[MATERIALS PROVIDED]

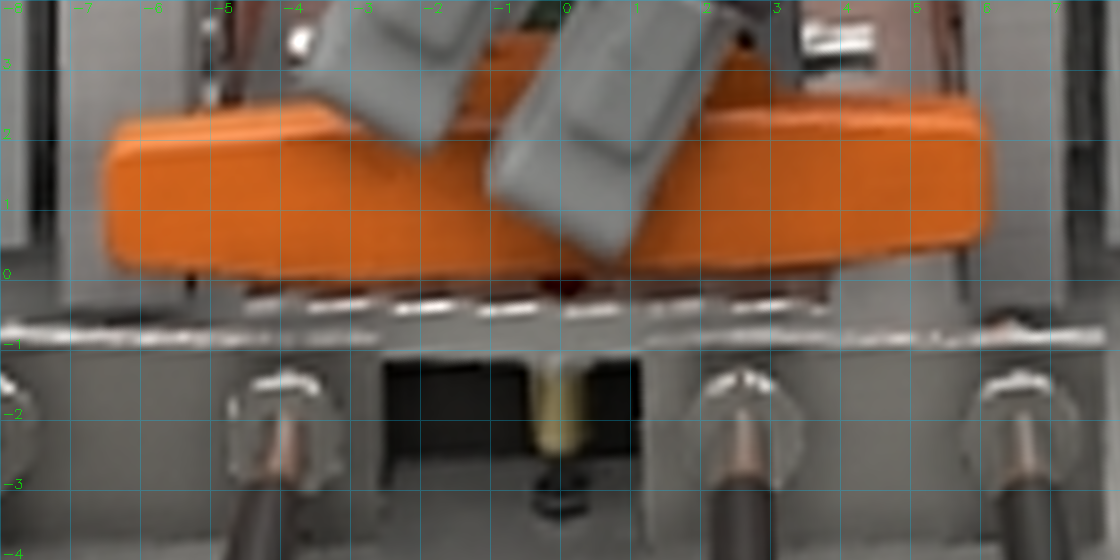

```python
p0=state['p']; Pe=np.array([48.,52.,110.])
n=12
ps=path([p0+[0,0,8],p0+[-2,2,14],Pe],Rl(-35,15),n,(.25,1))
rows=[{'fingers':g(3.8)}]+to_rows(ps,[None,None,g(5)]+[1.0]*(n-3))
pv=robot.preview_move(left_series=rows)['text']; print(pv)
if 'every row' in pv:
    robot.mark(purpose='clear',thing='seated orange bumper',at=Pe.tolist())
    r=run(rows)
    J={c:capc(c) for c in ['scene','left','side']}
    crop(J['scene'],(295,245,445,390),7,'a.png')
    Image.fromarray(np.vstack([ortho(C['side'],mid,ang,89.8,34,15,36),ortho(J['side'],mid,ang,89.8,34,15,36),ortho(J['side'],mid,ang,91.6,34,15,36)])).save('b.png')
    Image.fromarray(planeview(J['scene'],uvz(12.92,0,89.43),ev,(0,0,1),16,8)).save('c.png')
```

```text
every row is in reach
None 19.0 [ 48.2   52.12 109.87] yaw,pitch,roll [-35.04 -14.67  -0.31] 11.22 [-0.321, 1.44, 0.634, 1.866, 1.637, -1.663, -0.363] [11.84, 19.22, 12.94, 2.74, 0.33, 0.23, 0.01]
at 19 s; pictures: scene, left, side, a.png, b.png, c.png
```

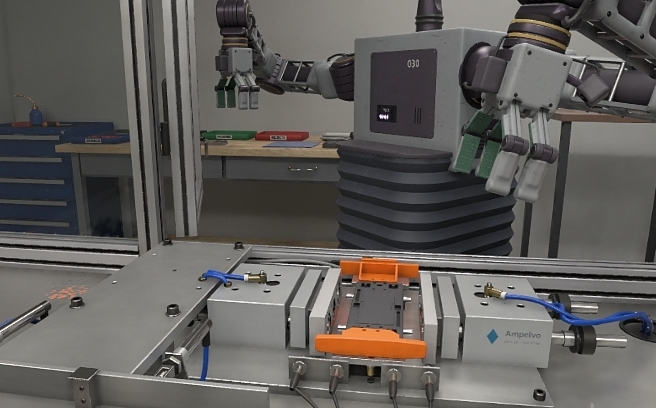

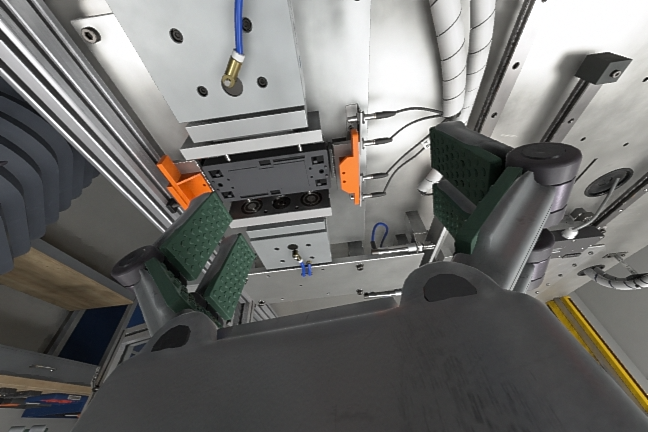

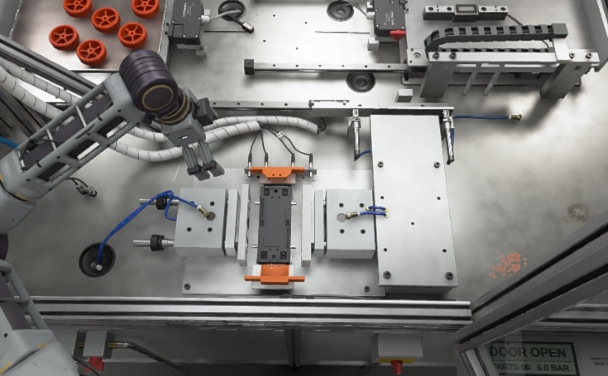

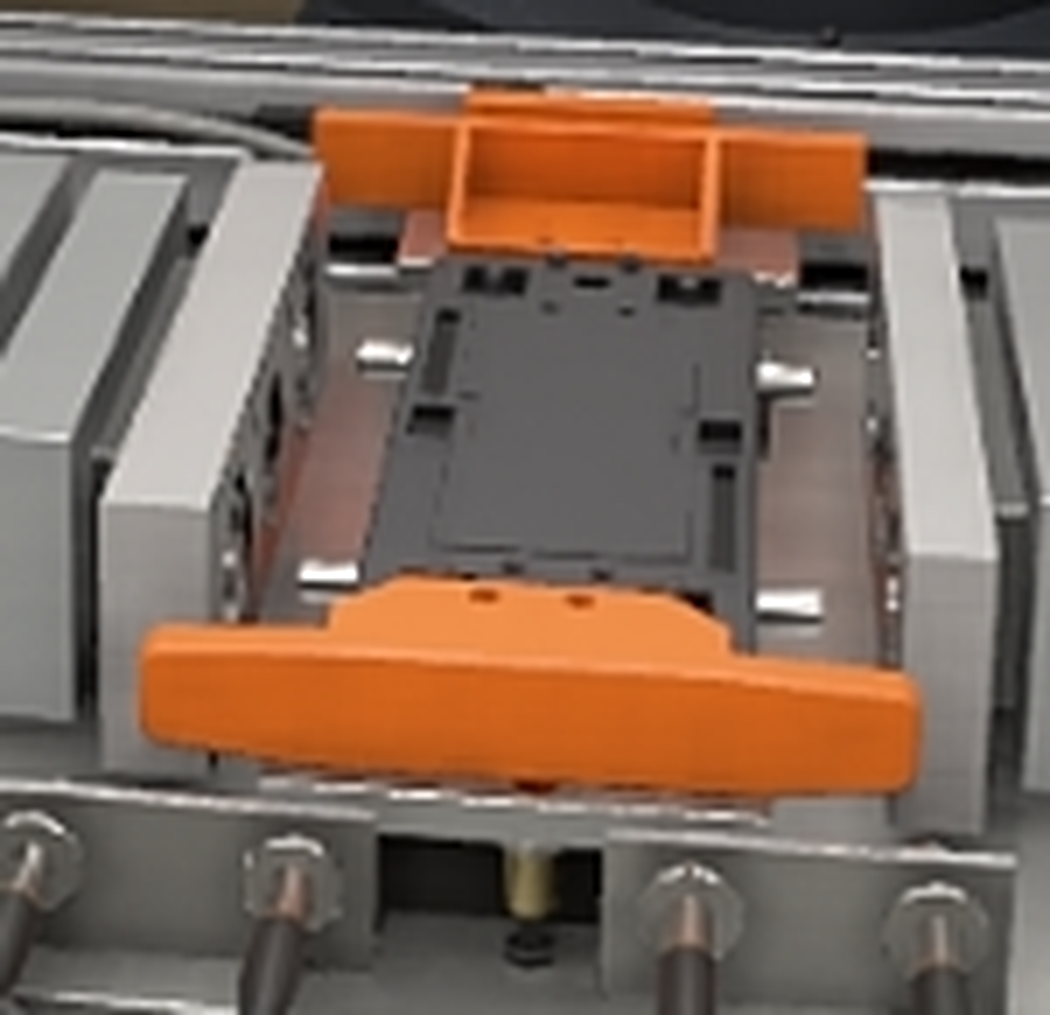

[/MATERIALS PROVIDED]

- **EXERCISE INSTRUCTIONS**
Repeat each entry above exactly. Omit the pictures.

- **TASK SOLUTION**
```python
p0=state['p']; Pe=np.array([48.,52.,110.])
n=12
ps=path([p0+[0,0,8],p0+[-2,2,14],Pe],Rl(-35,15),n,(.25,1))
rows=[{'fingers':g(3.8)}]+to_rows(ps,[None,None,g(5)]+[1.0]*(n-3))
pv=robot.preview_move(left_series=rows)['text']; print(pv)
if 'every row' in pv:
    robot.mark(purpose='clear',thing='seated orange bumper',at=Pe.tolist())
    r=run(rows)
    J={c:capc(c) for c in ['scene','left','side']}
    crop(J['scene'],(295,245,445,390),7,'a.png')
    Image.fromarray(np.vstack([ortho(C['side'],mid,ang,89.8,34,15,36),ortho(J['side'],mid,ang,89.8,34,15,36),ortho(J['side'],mid,ang,91.6,34,15,36)])).save('b.png')
    Image.fromarray(planeview(J['scene'],uvz(12.92,0,89.43),ev,(0,0,1),16,8)).save('c.png')
```

```text
every row is in reach
None 19.0 [ 48.2   52.12 109.87] yaw,pitch,roll [-35.04 -14.67  -0.31] 11.22 [-0.321, 1.44, 0.634, 1.866, 1.637, -1.663, -0.363] [11.84, 19.22, 12.94, 2.74, 0.33, 0.23, 0.01]
at 19 s; pictures: scene, left, side, a.png, b.png, c.png
```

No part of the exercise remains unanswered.